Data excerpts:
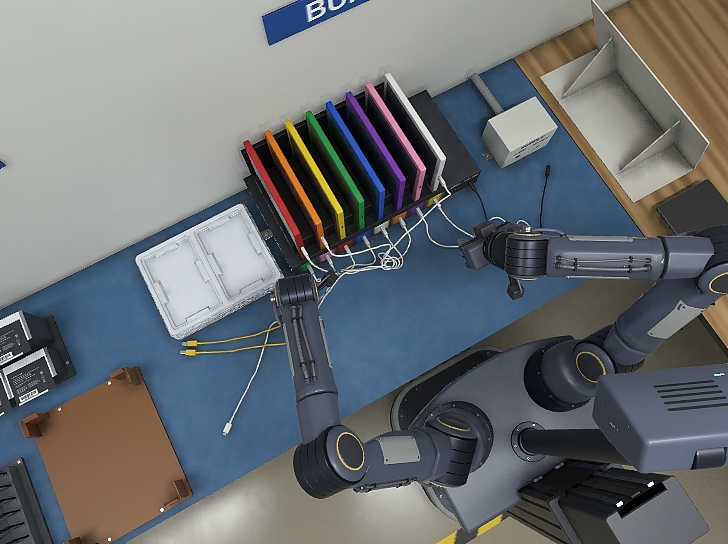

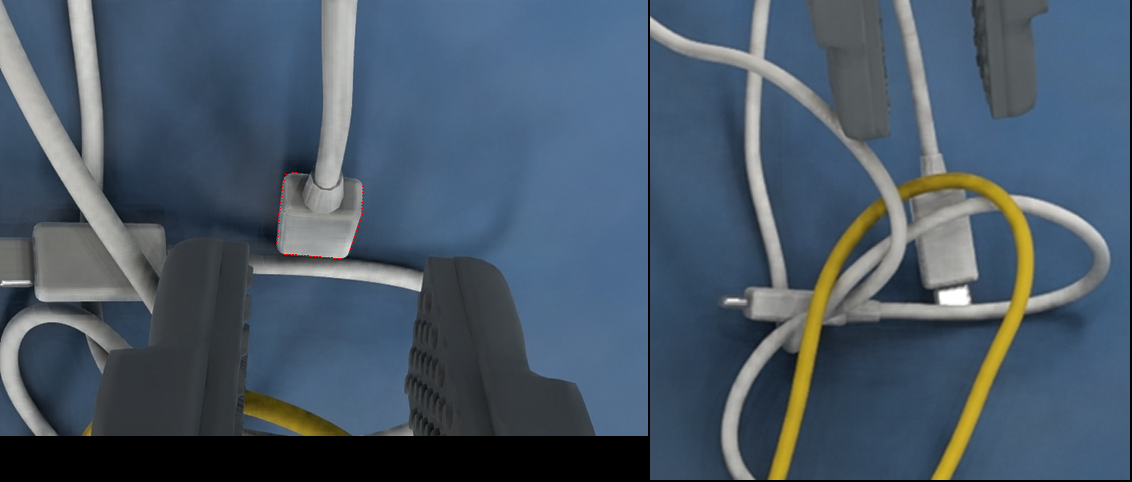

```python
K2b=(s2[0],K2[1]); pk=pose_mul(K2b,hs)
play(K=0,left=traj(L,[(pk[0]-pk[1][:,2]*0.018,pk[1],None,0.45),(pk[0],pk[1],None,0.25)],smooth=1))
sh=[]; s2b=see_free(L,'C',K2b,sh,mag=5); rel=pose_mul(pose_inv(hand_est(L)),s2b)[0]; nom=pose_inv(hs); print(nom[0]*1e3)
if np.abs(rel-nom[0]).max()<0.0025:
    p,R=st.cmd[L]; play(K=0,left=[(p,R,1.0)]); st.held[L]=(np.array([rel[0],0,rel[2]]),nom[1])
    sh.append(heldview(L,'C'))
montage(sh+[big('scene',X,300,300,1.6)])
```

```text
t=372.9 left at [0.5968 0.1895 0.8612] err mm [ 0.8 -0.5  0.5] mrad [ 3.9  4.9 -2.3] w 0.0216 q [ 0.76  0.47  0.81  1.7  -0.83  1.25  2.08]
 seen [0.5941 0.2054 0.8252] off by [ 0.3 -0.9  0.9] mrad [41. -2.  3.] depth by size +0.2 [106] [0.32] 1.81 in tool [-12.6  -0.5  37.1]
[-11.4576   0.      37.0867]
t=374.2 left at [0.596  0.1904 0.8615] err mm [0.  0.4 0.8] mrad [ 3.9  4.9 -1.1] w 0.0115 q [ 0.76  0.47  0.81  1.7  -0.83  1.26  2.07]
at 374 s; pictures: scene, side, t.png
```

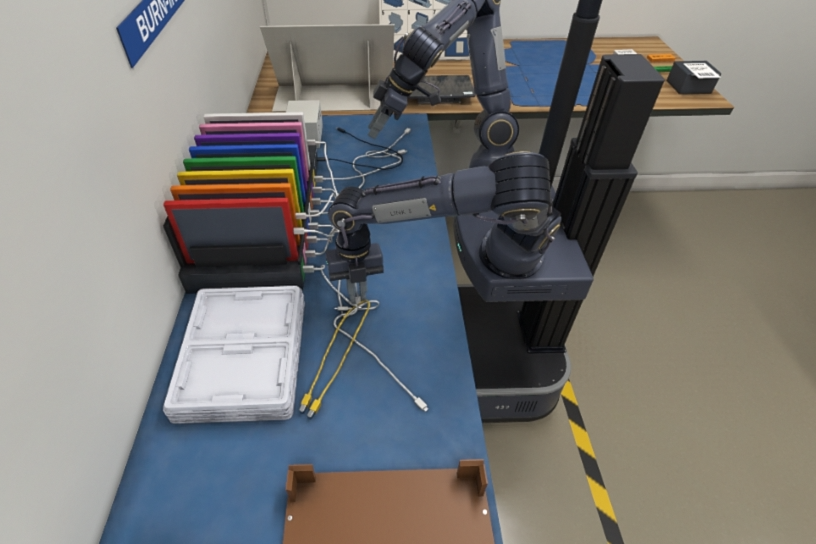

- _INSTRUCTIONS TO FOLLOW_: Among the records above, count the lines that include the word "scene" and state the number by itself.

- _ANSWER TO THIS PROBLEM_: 2